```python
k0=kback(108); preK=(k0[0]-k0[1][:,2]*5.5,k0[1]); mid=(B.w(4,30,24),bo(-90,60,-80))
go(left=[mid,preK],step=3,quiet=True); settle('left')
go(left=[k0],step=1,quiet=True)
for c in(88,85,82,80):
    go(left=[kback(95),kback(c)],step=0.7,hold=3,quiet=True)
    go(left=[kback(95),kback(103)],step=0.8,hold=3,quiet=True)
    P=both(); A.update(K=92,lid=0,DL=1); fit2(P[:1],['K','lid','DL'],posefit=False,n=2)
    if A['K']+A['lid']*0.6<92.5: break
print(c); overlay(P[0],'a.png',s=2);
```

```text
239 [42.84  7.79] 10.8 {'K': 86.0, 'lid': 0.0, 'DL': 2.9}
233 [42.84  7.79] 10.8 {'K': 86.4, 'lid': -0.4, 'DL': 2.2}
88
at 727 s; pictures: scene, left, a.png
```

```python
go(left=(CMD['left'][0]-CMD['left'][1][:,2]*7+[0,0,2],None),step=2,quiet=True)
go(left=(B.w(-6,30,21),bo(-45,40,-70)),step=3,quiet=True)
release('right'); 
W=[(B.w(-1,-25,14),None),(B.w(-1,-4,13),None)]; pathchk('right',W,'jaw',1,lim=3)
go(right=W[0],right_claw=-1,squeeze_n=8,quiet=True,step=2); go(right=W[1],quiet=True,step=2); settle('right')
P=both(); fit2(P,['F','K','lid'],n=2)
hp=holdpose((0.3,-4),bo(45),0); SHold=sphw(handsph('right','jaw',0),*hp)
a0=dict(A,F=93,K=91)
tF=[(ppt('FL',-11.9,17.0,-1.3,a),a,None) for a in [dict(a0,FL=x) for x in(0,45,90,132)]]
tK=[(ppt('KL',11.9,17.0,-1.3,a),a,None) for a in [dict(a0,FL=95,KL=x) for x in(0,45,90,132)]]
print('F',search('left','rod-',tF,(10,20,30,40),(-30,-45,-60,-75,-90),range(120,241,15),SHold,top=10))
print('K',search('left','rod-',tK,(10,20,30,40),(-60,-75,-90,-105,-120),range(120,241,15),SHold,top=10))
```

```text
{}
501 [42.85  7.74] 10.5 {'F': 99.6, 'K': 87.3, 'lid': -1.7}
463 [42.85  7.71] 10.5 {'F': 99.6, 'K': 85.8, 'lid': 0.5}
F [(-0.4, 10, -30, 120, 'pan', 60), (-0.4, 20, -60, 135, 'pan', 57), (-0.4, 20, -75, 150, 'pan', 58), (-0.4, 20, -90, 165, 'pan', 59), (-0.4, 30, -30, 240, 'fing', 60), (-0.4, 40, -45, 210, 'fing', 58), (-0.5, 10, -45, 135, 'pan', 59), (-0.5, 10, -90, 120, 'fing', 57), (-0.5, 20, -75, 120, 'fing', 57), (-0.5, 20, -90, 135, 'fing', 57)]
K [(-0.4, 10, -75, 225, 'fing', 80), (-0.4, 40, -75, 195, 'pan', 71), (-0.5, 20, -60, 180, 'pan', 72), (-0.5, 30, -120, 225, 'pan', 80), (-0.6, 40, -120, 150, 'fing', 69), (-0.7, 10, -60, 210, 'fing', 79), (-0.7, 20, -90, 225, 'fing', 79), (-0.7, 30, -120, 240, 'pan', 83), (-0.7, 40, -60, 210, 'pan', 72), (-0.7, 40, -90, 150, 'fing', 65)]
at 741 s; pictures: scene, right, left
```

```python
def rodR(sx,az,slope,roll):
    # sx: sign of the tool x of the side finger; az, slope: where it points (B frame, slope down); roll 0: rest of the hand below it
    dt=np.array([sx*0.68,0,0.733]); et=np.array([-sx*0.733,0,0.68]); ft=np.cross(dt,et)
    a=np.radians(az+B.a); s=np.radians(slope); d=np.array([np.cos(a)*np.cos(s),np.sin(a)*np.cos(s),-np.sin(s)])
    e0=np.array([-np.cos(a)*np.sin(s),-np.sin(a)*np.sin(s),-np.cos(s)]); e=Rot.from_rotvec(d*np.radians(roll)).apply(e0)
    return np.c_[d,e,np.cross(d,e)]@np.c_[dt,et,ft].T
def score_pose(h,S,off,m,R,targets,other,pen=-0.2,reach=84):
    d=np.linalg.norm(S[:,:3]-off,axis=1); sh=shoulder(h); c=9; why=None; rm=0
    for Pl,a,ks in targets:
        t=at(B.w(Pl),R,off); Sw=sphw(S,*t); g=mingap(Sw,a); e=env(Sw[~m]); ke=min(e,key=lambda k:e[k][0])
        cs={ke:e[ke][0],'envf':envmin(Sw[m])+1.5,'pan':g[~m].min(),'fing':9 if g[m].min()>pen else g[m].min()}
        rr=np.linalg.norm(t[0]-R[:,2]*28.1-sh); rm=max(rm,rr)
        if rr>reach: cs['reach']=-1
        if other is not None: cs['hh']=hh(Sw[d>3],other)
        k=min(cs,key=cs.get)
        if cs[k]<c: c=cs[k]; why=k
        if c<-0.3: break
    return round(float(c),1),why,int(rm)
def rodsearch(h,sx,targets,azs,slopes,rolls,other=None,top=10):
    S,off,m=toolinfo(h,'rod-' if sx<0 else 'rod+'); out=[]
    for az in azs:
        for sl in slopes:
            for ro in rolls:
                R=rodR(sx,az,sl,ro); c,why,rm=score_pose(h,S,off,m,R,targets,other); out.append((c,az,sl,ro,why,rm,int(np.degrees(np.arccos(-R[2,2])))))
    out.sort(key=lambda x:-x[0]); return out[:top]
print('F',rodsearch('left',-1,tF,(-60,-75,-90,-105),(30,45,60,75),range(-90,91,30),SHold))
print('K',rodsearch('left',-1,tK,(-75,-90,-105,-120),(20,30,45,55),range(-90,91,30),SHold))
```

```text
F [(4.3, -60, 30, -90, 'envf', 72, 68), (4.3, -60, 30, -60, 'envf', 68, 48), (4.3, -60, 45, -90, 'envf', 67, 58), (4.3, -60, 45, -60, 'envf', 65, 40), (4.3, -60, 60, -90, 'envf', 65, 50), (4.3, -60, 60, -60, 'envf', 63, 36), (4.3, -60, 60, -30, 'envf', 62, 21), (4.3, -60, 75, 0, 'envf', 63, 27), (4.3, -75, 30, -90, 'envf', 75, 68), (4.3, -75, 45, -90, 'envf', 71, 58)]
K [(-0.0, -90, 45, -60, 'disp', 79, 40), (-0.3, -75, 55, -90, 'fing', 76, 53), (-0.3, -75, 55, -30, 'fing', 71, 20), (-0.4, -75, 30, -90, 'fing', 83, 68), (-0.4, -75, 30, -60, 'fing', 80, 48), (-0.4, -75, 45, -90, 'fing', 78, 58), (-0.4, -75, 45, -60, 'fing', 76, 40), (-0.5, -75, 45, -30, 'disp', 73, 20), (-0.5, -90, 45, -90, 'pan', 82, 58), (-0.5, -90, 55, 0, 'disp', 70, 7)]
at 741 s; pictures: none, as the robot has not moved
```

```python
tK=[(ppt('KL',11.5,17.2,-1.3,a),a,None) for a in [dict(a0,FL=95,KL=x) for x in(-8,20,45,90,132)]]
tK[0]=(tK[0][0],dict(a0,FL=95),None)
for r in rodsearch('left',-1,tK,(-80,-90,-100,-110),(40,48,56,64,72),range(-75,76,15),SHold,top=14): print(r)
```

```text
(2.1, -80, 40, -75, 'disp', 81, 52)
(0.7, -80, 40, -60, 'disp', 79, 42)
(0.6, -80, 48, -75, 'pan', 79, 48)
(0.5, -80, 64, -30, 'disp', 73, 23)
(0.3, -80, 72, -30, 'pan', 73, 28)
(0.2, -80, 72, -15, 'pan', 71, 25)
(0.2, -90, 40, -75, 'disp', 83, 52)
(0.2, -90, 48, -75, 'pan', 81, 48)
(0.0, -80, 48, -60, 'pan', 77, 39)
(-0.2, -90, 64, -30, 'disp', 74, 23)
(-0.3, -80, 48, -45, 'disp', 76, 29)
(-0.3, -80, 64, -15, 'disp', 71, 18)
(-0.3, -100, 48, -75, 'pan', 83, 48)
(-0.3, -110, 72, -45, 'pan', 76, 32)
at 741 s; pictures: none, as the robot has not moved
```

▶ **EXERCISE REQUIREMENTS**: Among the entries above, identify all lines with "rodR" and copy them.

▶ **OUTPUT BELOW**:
def rodR(sx,az,slope,roll):
                R=rodR(sx,az,sl,ro); c,why,rm=score_pose(h,S,off,m,R,targets,other); out.append((c,az,sl,ro,why,rm,int(np.degrees(np.arccos(-R[2,2])))))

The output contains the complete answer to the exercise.